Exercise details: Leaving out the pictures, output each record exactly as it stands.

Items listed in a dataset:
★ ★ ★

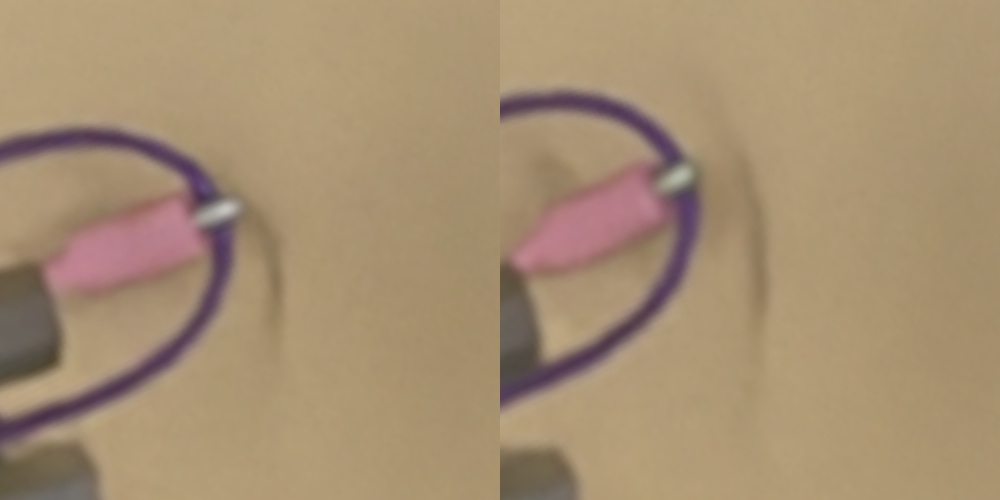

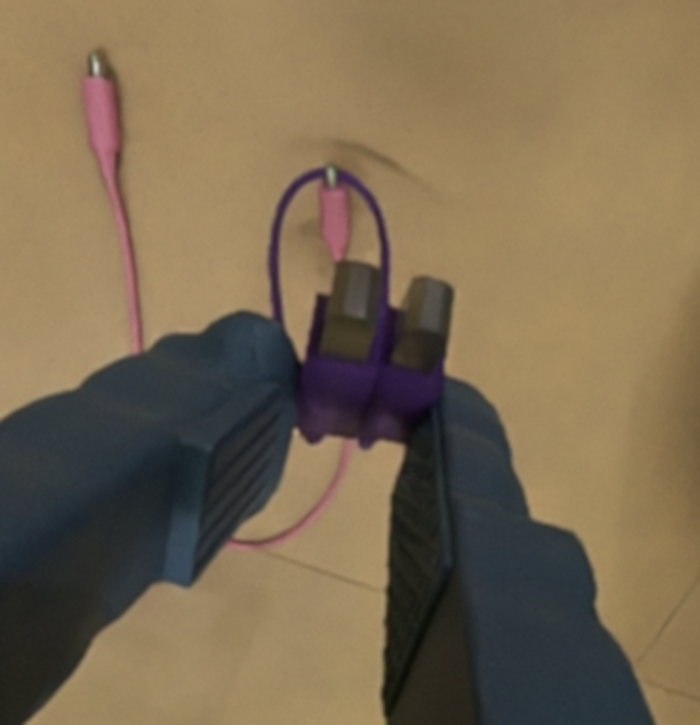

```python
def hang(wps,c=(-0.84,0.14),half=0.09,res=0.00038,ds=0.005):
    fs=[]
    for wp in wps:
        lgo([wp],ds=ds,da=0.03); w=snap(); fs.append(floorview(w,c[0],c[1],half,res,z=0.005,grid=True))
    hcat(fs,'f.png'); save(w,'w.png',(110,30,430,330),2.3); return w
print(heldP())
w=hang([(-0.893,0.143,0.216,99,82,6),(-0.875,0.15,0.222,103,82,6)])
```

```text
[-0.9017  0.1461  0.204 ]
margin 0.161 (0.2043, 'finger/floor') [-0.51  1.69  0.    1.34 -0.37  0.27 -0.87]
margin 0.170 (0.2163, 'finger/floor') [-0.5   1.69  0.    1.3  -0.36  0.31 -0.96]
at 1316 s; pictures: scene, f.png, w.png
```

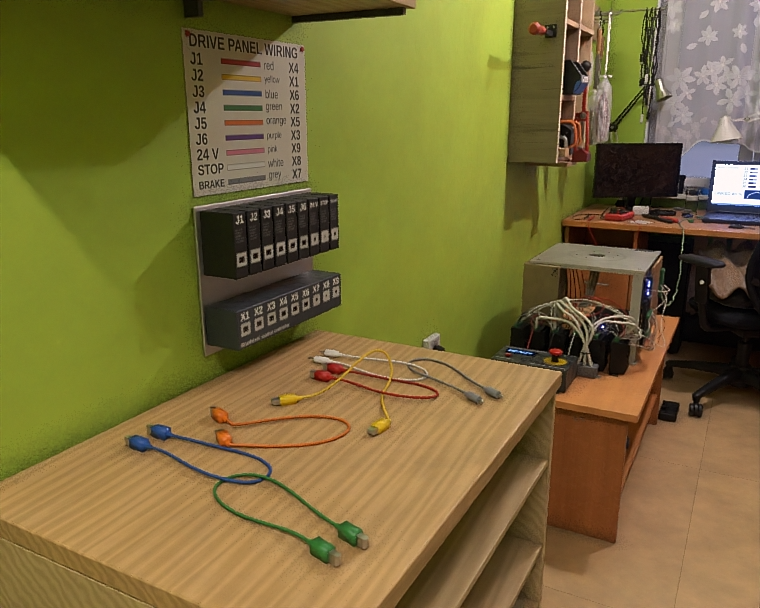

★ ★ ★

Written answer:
```python
def hang(wps,c=(-0.84,0.14),half=0.09,res=0.00038,ds=0.005):
    fs=[]
    for wp in wps:
        lgo([wp],ds=ds,da=0.03); w=snap(); fs.append(floorview(w,c[0],c[1],half,res,z=0.005,grid=True))
    hcat(fs,'f.png'); save(w,'w.png',(110,30,430,330),2.3); return w
print(heldP())
w=hang([(-0.893,0.143,0.216,99,82,6),(-0.875,0.15,0.222,103,82,6)])
```

```text
[-0.9017  0.1461  0.204 ]
margin 0.161 (0.2043, 'finger/floor') [-0.51  1.69  0.    1.34 -0.37  0.27 -0.87]
margin 0.170 (0.2163, 'finger/floor') [-0.5   1.69  0.    1.3  -0.36  0.31 -0.96]
at 1316 s; pictures: scene, f.png, w.png
```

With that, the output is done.